A district court held that an insurance company must defend its insured in an underlying case involving minors' exposure to contaminated drinking water stemming from the insured's property. When the insurer refused to defend the insured, the insured filed suit against the insurance company for declaratory relief and damages, alleging a breach of the duty to defend and a breach of the implied covenant of good faith and fair dealing. The insurer argued that there is no possible coverage because the minors could not have been injured while the policy was in effect since the minors were not yet born in 1978 and the policies were not in effect after 1978. Under the policies at issue in this case, the triggering event is “personal injury.” One definition of personal injury is “bodily injury.” But a second type of personal injury is defined as “an act or series of acts of the same or similar nature, committed during this policy period which causes such personal injury.” As such, it does not matter that the underlying plaintiffs were not yet born when the insurance policy lapsed, as long as the acts constituting “wrongful entry or . . . other invasion of private occupancy” occurred during the policy period. According to the complaint, they did. The insurance company's motion to dismiss the insured's suit was therefore denied. Bradley v. Continental Insurance Co., No. C 11-00292 SI, 41 ELR 20164 (N.D. Cal. Apr. 22, 2011) (Illston, J.).


A district court granted the Massachusetts Department of Transportation's (MassDOT's) motion for judgment in a case involving its violation of municipal separate storm sewer system NPDES permits in the Boston area and denied an environmental group's motion for additional injunctive relief. Once a court has resolved all disputes concerning the merits of a case--including both liability and remedies--it must enter judgment pursuant to Fed. R. Civ. P. 58. The group argued that disputes regarding the appropriate remedies still exist and that the court ought to further enjoin MassDOT, thus rendering the entry of judgment premature. But the group's request for further injunctive relief fails because it has not demonstrated that it has suffered any injury--irreparable or otherwise--that demands the issuance of another injunction. Because no further injunctive relief is required to resolve the remedial aspect of this case, judgment is appropriate. The court noted that it was somewhat reticent to rely on the representations of MassDOT in light of its dilatoriness following the bench trial, which necessitated an injunction in May 2010. But additional judicial supervision of MassDOT’s activities is neither necessary to remedy the violations found in this case nor appropriate given the relationship between the court and the commonwealth of Massachusetts. Conservation Law Foundation, Inc. v. Patrick, No. 06-11295, 41 ELR 20153 (D. Mass. Apr. 14, 2011) (Young, J.).

Copyright© 2011, Environmental Law Institute, Washington, D.C. All rights reserved.


Note: Citations below are to the Federal Register (FR).
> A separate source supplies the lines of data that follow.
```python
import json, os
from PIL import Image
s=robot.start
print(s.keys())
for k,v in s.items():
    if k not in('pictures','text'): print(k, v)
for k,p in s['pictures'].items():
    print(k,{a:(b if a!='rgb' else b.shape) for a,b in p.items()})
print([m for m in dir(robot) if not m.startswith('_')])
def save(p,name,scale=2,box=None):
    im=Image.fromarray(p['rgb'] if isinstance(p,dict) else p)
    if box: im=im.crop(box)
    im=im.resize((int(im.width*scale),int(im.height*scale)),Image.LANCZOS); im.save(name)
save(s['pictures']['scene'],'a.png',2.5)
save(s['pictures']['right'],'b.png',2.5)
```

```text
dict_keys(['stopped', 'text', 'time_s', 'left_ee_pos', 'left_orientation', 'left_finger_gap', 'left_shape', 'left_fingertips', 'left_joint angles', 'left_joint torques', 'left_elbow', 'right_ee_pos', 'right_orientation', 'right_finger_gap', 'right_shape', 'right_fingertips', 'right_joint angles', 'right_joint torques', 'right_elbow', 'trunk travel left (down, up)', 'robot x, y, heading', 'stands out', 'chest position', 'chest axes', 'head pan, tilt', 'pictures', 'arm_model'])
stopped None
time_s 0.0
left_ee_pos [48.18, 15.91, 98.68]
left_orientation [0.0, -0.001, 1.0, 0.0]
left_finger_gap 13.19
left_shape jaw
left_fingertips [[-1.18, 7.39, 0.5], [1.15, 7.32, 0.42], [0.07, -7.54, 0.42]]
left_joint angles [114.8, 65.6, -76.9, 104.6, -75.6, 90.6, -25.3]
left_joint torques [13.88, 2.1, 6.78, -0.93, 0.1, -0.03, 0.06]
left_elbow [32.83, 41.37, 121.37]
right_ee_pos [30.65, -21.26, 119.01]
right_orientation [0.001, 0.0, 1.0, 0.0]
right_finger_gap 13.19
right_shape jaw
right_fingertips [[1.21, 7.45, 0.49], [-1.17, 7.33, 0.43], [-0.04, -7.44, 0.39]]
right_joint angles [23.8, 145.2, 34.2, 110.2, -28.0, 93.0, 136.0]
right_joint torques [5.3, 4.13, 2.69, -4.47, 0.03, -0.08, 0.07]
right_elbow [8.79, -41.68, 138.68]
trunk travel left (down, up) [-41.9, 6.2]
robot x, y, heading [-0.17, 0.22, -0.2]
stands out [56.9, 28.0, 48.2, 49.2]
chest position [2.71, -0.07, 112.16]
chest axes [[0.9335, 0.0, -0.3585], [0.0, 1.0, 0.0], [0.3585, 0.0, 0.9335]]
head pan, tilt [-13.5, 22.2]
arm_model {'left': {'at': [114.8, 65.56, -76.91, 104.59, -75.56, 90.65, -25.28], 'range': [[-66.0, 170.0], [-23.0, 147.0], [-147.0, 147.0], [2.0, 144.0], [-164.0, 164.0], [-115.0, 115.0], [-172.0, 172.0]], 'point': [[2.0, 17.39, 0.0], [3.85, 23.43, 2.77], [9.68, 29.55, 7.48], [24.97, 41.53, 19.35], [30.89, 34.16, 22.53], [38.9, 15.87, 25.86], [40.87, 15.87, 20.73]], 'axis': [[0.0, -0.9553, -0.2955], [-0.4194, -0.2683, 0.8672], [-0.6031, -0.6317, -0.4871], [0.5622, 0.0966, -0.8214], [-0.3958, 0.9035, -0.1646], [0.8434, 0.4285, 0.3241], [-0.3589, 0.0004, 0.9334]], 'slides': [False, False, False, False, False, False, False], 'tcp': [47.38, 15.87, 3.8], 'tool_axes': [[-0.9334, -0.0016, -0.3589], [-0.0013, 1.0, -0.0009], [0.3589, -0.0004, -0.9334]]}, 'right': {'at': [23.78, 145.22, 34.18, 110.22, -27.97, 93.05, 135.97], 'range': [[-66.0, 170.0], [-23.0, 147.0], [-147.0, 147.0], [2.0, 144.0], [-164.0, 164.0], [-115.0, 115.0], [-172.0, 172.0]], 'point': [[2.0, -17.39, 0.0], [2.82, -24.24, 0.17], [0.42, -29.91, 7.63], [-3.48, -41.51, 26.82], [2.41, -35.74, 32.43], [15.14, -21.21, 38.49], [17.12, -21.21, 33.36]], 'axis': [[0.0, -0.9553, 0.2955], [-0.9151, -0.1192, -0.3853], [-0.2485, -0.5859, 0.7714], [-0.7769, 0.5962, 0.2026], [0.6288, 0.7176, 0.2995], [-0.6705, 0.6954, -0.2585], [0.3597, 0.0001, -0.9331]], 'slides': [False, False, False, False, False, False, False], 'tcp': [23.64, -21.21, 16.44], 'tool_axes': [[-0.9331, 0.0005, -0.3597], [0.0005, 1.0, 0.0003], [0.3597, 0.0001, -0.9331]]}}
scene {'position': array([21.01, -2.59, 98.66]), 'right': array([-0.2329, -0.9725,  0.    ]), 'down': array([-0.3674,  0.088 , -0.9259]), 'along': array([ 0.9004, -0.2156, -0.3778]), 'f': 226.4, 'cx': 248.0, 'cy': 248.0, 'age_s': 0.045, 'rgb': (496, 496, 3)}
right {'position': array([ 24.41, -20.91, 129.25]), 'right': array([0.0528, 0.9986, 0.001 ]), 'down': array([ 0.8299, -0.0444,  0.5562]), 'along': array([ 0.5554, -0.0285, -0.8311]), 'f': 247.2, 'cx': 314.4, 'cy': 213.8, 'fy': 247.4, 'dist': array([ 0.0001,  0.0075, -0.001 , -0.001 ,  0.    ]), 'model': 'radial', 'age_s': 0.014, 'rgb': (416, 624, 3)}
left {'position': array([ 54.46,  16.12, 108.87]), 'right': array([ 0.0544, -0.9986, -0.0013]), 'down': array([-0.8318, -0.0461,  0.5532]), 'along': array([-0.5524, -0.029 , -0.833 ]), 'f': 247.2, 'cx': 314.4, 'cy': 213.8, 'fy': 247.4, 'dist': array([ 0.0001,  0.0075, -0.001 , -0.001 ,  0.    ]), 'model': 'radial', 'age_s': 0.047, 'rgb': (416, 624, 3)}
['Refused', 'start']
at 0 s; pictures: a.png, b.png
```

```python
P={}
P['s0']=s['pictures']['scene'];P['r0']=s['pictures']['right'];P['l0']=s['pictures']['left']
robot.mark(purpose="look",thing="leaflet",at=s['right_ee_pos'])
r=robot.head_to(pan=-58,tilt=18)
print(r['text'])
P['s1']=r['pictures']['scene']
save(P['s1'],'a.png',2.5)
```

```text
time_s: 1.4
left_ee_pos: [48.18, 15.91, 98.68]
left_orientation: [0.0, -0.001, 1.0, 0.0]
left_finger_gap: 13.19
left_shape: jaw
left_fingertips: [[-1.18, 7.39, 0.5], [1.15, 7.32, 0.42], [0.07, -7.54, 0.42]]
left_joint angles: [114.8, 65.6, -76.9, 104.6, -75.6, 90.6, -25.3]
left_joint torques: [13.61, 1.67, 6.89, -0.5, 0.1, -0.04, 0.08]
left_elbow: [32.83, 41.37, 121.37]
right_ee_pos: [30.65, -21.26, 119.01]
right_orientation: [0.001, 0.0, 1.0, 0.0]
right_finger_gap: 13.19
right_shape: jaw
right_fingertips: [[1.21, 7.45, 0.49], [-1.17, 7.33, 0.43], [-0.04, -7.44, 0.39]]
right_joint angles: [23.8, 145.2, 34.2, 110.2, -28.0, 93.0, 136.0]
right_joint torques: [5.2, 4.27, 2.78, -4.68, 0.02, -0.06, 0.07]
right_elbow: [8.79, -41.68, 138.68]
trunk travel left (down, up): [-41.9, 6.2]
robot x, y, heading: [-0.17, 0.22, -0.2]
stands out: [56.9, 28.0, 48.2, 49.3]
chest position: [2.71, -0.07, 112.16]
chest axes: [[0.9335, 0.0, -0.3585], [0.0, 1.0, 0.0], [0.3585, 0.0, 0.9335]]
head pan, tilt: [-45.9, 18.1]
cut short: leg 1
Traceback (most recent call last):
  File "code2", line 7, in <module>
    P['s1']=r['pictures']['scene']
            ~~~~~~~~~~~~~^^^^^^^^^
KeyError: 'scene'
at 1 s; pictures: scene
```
  • EPA made final amendments to certain CAA regulations pertaining to Indian tribes. 76 FR 23876 (4/29/11).

  • EPA finalized NESHAPs for Group I polymers and resins; marine tank vessel loading operations; pharmaceuticals production; and the printing and publishing industry. 76 FR 22566 (4/21/11).

  • EPA granted reconsideration of certain provisions of the Mandatory Greenhouse Gas Reporting Rule promulgated on November 30, 2010. 76 FR 22825 (4/25/11).

  • EPA proposed conditional or full approval of revisions to the 1997 ozone and fine particulate matter NAAQS submitted by Illinois, Indiana, Michigan, Minnesota, Ohio, and Wisconsin. 76 FR 23757 (4/28/11).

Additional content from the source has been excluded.